Château
Aux confins de la Beauce et du Perche, le château de Bouglainval dévoile un corps central couronné de quatre tourelles, de fascinants cuirs peints dorés et des décors inspirés de Watteau — un joyau discret du Grand Siècle.
History
Niché dans le bocage d'Eure-et-Loir, à quelques lieues de Chartres, le château de Bouglainval est l'un de ces manoirs de province qui résument à eux seuls plusieurs siècles d'ambitions aristocratiques et de goût raffiné. Son élégance mesurée, loin des fastes ostentatoires des grandes demeures de la Loire, en fait un témoignage précieux de l'art de vivre à la française entre le règne de Louis XIV et le Second Empire. Ce qui distingue immédiatement le château, c'est la cohérence remarquable de son ensemble : le corps central cantonné de quatre tourelles d'angle, bâti sur un réseau de caves voûtées, dialogue avec les communs disposés en cour close — écuries, pigeonnier, forge, fruitiers — qui forment un véritable microcosme seigneurial encore lisible dans le paysage. Le domaine illustre parfaitement la complémentarité entre résidence noble et exploitation agricole dans la France des XVIIe et XVIIIe siècles. À l'intérieur, les amateurs d'arts décoratifs seront saisis par les cuirs peints et dorés qui habillent certaines pièces de réception — une technique d'ameublement mural en vogue dans les demeures bourgeoises et nobiliaires du Grand Siècle. Plus rares encore, les panneaux peints d'après des modèles gravés tirés des compositions d'Antoine Watteau confèrent au château une dimension artistique exceptionnelle, témoignant d'un propriétaire au fait des modes parisiennes les plus avancées. Le parc, transformé au XIXe siècle du style classique à la française en jardin paysager à l'anglaise, enveloppe le château d'un écrin de verdure aux allées sinueuses et aux vues savamment composées. Cette évolution végétale raconte à elle seule deux siècles de philosophies du jardin, de Le Nôtre aux romantiques. Pour le visiteur, la promenade dans ce parc constitue une expérience à part entière, indissociable de la lecture du bâti.
Architecture
Le château de Bouglainval s'articule autour d'un corps central rectangulaire cantonné de quatre tourelles d'angle, formule héritée de la tradition française médiévale et réinterprétée avec mesure dans le vocabulaire classique du XVIIe siècle.
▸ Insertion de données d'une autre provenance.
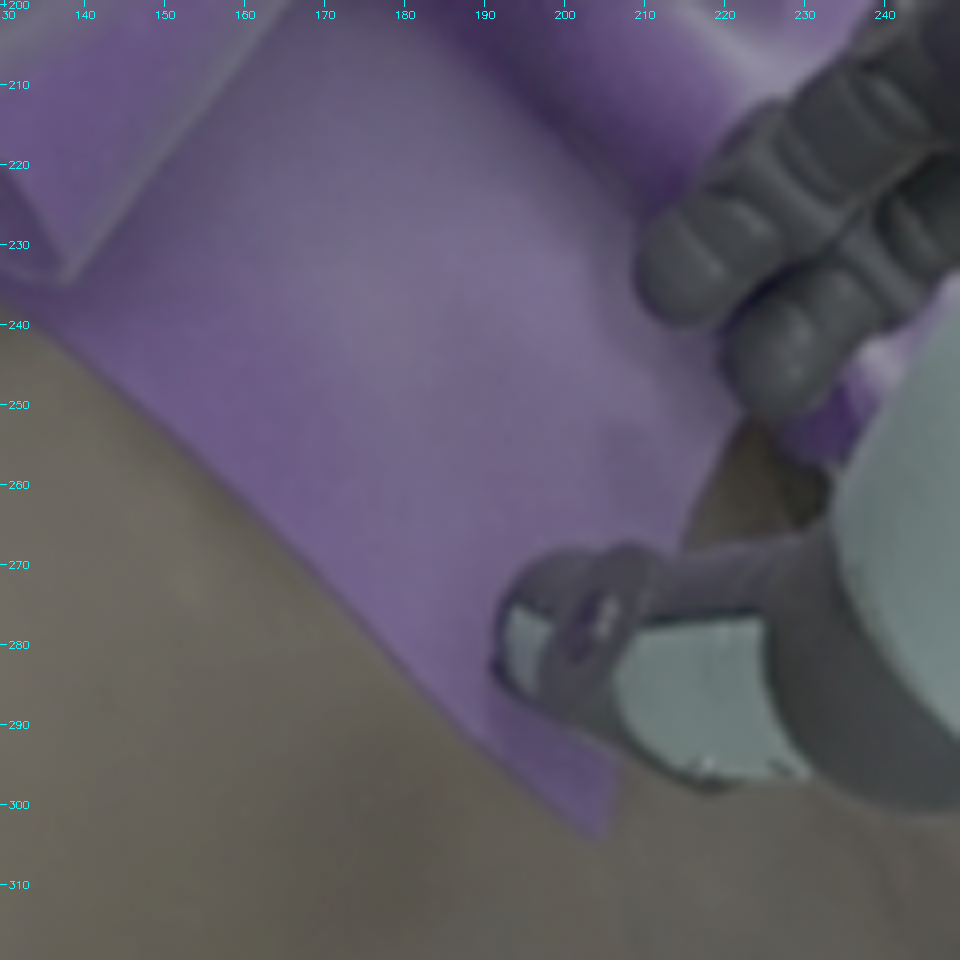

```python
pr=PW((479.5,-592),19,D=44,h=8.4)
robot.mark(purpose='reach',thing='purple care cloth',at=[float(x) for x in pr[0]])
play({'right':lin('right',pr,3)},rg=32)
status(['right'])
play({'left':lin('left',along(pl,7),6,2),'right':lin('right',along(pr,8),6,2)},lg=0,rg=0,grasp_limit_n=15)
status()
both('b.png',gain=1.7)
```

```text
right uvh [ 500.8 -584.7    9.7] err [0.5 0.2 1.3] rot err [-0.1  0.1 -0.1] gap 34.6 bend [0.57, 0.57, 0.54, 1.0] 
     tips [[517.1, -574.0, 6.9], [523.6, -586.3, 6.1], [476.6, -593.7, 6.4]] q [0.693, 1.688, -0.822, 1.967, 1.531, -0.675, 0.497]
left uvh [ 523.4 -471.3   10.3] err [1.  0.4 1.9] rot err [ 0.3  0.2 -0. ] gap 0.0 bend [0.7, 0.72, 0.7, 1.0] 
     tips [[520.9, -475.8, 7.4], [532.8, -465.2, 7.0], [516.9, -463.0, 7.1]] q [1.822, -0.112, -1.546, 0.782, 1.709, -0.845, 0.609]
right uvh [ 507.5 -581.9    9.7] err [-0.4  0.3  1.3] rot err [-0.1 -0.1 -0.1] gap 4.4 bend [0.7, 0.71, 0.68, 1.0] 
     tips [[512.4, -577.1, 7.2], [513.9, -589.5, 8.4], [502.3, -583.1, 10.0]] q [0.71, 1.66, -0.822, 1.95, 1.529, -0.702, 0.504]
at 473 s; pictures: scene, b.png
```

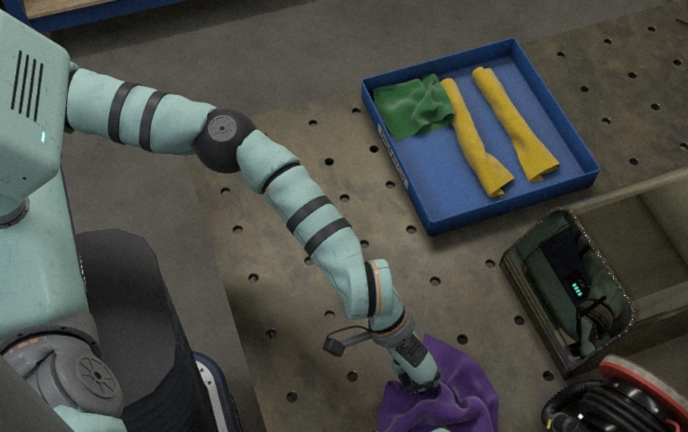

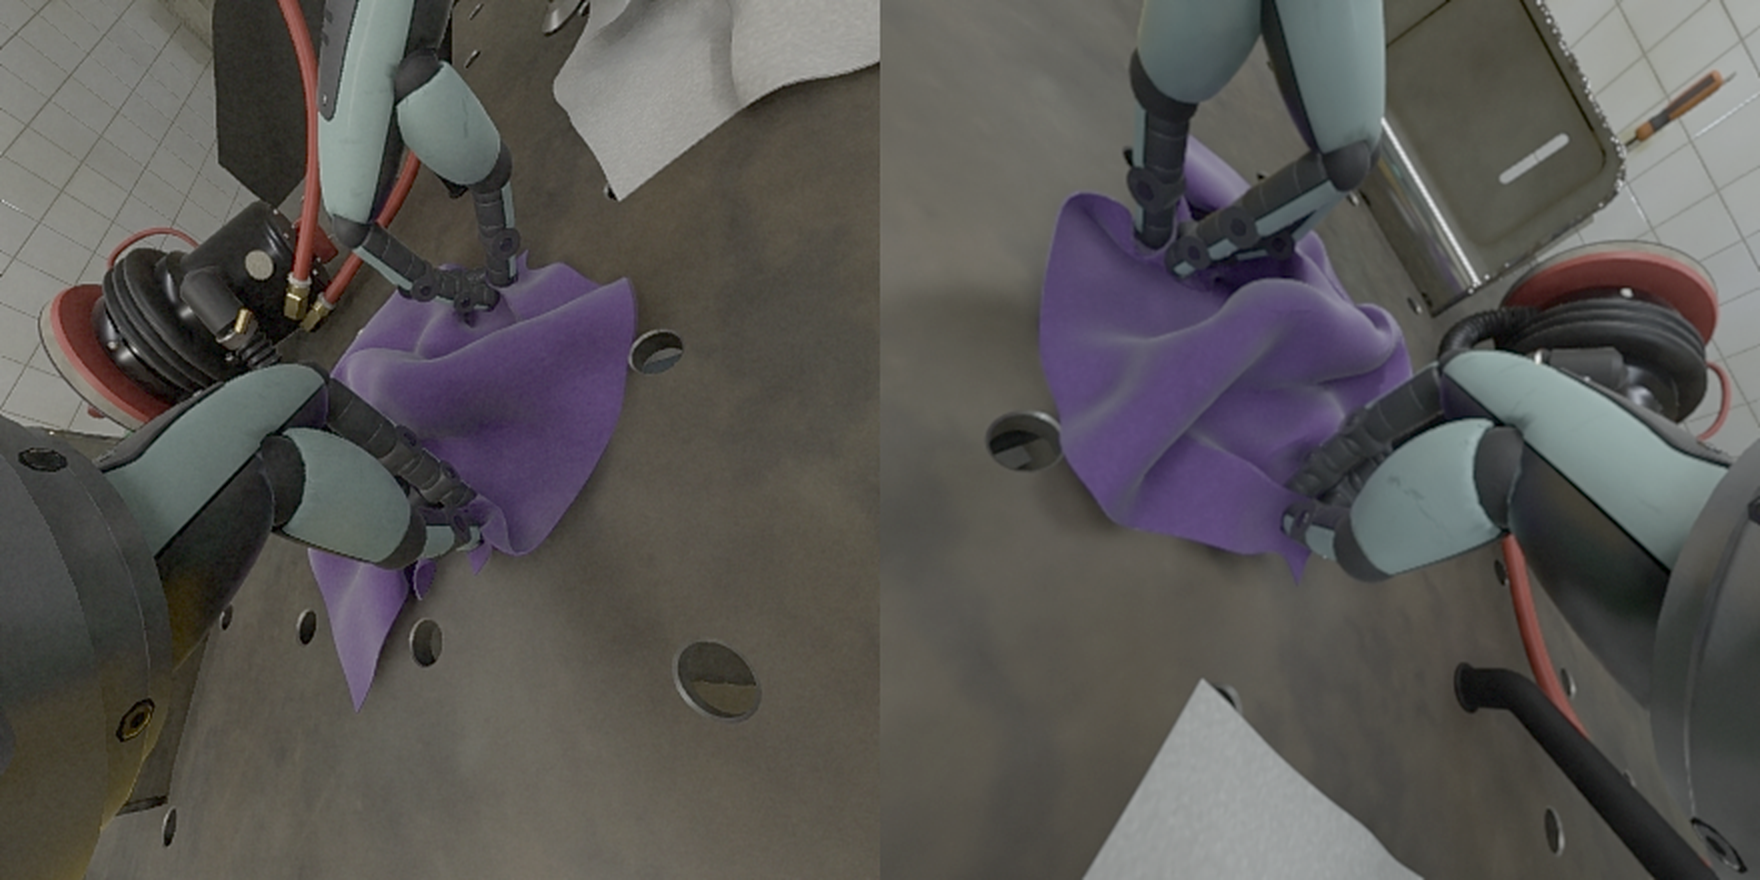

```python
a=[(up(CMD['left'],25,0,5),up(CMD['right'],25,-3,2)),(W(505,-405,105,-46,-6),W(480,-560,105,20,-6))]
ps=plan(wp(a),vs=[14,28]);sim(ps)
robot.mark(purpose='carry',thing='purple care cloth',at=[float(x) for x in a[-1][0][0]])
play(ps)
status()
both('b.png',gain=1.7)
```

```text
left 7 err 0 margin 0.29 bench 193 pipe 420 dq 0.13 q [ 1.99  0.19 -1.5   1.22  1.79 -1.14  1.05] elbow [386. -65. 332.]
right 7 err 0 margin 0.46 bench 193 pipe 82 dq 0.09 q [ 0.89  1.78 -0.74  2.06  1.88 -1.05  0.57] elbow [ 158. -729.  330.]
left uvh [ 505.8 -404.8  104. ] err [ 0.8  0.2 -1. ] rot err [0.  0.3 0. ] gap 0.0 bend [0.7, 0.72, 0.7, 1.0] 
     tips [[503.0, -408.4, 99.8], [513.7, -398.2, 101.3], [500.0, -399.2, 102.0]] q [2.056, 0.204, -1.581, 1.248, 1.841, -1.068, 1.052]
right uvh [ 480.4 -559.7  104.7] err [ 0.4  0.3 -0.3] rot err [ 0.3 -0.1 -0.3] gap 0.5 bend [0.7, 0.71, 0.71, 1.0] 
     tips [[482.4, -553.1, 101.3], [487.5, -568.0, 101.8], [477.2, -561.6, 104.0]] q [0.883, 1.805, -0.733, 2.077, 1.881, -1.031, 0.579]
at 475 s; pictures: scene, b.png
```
La composition sobre, aux façades rythmées de travées régulières, s'inscrit dans la tradition des maisons de plaisance provinciales de la mouvance louis-quatorzienne, où l'équilibre prime sur l'ostentation. L'édifice repose sur un réseau de caves voûtées dont l'étendue témoigne de l'importance économique du domaine et de la sophistication de ses aménagements de conservation. Les communs forment un ensemble architectural autonome organisé en cour fermée, typique des grands domaines ruraux de la Beauce. Écuries, pigeonnier à lanternon, logements de domestiques, forge et fruitiers composent une séquence de bâtiments de service dont l'ordonnancement soigné reflète le soin apporté à l'ensemble du domaine. Le pigeonnier, symbole de droit seigneurial aboli à la Révolution mais conservé ici comme élément architectural, constitue l'un des repères visuels les plus caractéristiques de la cour. À l'intérieur, les décors sont d'une richesse rare pour une demeure de cette échelle : les cuirs peints et dorés — panneaux de cuir repoussé, peint et rehaussé d'or — habillent les cloisons à la manière des tapisseries, technique prisée dans les intérieurs bourgeois et aristocratiques du Grand Siècle. Les panneaux peints d'après des gravures tirées des compositions d'Antoine Watteau — fêtes galantes, scènes champêtres aux personnages gracieux — ajoutent une note de raffinement pictural absolument singulière dans le contexte rural de l'Eure-et-Loir.